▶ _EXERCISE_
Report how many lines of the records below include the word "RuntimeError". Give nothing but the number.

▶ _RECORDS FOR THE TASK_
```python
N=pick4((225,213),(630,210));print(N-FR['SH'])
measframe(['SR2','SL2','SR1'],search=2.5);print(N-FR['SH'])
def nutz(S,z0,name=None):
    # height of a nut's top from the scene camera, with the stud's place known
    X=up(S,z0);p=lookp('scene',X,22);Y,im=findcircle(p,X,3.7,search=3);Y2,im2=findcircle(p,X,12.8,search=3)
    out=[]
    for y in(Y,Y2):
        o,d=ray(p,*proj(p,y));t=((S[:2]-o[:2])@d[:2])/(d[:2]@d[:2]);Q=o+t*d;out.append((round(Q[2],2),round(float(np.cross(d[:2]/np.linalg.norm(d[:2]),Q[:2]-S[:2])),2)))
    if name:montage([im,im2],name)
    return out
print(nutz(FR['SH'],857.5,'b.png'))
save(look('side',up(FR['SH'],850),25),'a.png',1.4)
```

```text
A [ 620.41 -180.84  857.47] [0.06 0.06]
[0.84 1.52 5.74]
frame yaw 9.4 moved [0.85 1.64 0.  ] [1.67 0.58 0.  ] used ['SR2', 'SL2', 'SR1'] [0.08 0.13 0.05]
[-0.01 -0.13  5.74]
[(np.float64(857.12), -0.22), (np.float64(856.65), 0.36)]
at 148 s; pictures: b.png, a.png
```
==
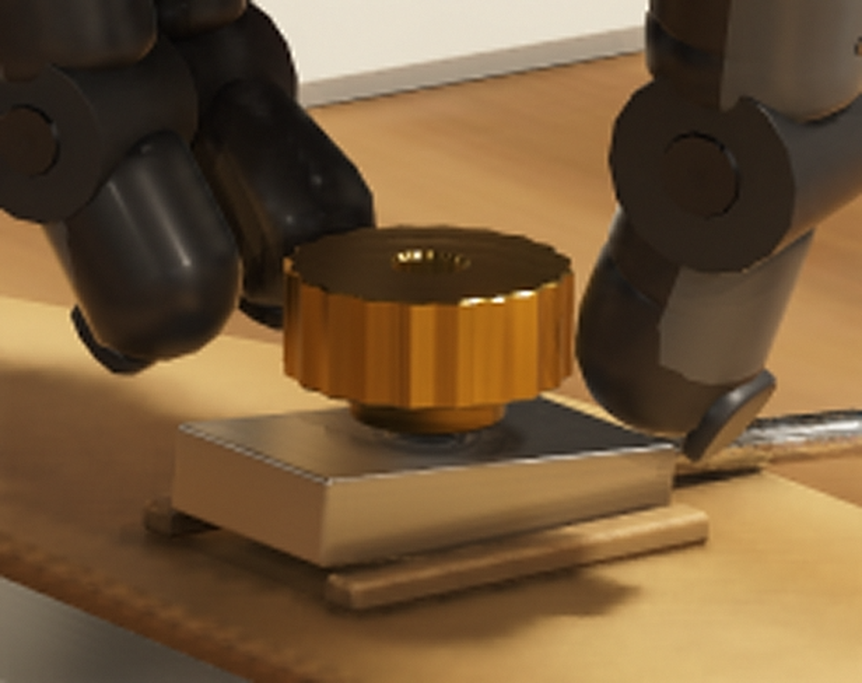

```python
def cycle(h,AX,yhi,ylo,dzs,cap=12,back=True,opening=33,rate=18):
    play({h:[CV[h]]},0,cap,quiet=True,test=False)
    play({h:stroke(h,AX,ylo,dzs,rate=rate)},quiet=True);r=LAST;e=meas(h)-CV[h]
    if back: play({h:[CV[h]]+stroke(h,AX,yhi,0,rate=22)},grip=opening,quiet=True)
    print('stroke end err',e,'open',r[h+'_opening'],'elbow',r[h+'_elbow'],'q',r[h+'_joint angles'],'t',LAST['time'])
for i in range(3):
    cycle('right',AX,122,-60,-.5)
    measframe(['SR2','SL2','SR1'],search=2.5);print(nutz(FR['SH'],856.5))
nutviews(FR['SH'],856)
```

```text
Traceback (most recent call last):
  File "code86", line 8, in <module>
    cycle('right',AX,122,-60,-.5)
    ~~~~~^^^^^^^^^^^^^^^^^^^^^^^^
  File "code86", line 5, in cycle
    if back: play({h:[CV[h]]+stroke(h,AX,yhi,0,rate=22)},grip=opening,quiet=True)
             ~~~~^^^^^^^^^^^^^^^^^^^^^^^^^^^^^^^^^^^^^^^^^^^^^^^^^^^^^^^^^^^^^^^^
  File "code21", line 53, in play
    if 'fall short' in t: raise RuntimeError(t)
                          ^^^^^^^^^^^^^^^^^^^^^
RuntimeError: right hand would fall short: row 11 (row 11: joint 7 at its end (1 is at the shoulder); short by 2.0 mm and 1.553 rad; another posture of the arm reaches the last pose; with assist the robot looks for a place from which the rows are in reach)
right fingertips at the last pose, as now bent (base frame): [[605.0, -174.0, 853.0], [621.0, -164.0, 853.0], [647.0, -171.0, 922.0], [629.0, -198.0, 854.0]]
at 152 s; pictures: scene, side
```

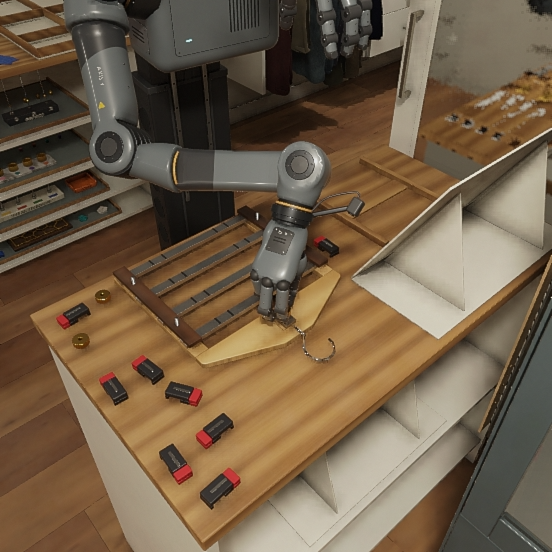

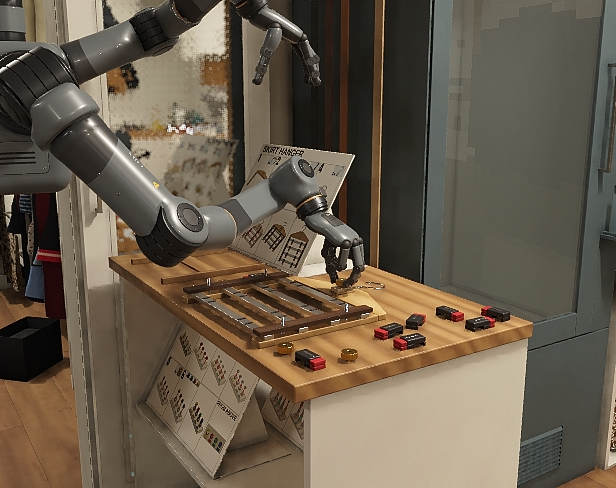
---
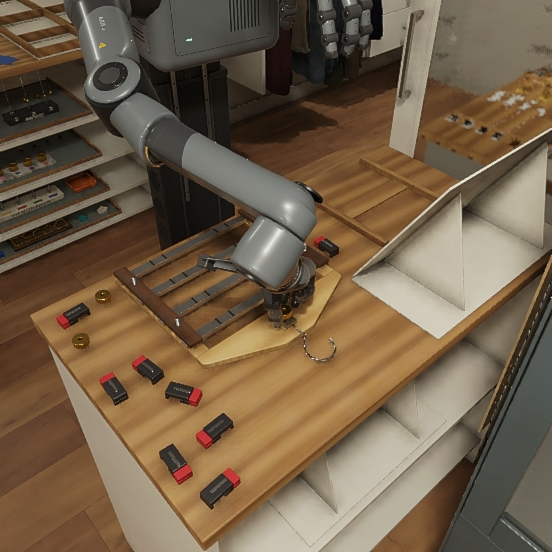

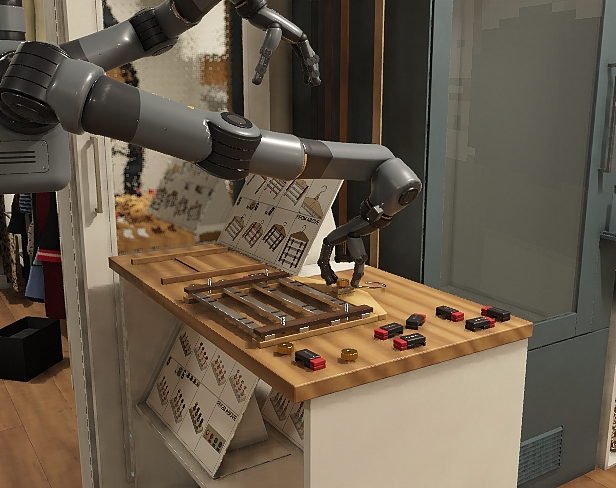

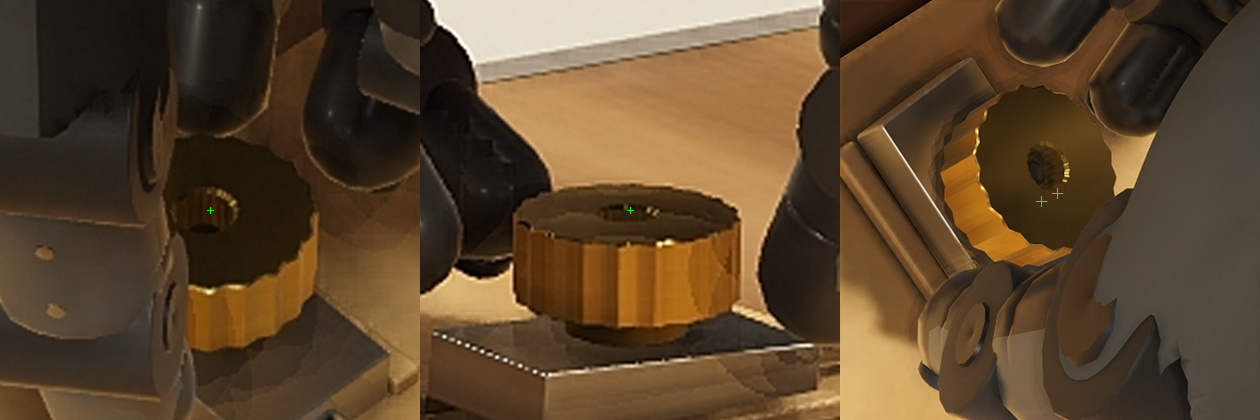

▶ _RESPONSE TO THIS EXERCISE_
2